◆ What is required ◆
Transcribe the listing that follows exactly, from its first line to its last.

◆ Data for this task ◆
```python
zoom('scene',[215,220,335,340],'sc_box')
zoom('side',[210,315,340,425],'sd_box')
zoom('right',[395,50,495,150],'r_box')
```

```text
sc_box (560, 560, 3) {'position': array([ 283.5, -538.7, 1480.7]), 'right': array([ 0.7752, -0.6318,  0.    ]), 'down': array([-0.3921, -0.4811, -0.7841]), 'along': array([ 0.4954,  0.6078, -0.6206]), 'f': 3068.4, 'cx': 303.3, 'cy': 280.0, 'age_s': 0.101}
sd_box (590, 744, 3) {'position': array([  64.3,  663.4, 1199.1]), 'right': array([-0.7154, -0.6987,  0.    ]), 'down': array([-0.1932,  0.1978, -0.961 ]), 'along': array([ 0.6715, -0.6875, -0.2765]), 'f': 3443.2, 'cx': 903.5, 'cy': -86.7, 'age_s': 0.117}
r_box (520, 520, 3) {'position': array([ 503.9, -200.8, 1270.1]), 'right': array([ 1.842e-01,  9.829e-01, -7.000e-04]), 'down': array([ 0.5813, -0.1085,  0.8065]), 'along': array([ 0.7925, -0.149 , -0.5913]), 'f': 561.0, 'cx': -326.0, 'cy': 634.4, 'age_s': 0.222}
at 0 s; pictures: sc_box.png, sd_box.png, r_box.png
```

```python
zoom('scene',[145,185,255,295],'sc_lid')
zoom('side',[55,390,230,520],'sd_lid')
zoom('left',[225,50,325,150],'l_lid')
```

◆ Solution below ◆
```python
zoom('scene',[215,220,335,340],'sc_box')
zoom('side',[210,315,340,425],'sd_box')
zoom('right',[395,50,495,150],'r_box')
```

```text
sc_box (560, 560, 3) {'position': array([ 283.5, -538.7, 1480.7]), 'right': array([ 0.7752, -0.6318,  0.    ]), 'down': array([-0.3921, -0.4811, -0.7841]), 'along': array([ 0.4954,  0.6078, -0.6206]), 'f': 3068.4, 'cx': 303.3, 'cy': 280.0, 'age_s': 0.101}
sd_box (590, 744, 3) {'position': array([  64.3,  663.4, 1199.1]), 'right': array([-0.7154, -0.6987,  0.    ]), 'down': array([-0.1932,  0.1978, -0.961 ]), 'along': array([ 0.6715, -0.6875, -0.2765]), 'f': 3443.2, 'cx': 903.5, 'cy': -86.7, 'age_s': 0.117}
r_box (520, 520, 3) {'position': array([ 503.9, -200.8, 1270.1]), 'right': array([ 1.842e-01,  9.829e-01, -7.000e-04]), 'down': array([ 0.5813, -0.1085,  0.8065]), 'along': array([ 0.7925, -0.149 , -0.5913]), 'f': 561.0, 'cx': -326.0, 'cy': 634.4, 'age_s': 0.222}
at 0 s; pictures: sc_box.png, sd_box.png, r_box.png
```

```python
zoom('scene',[145,185,255,295],'sc_lid')
zoom('side',[55,390,230,520],'sd_lid')
zoom('left',[225,50,325,150],'l_lid')
```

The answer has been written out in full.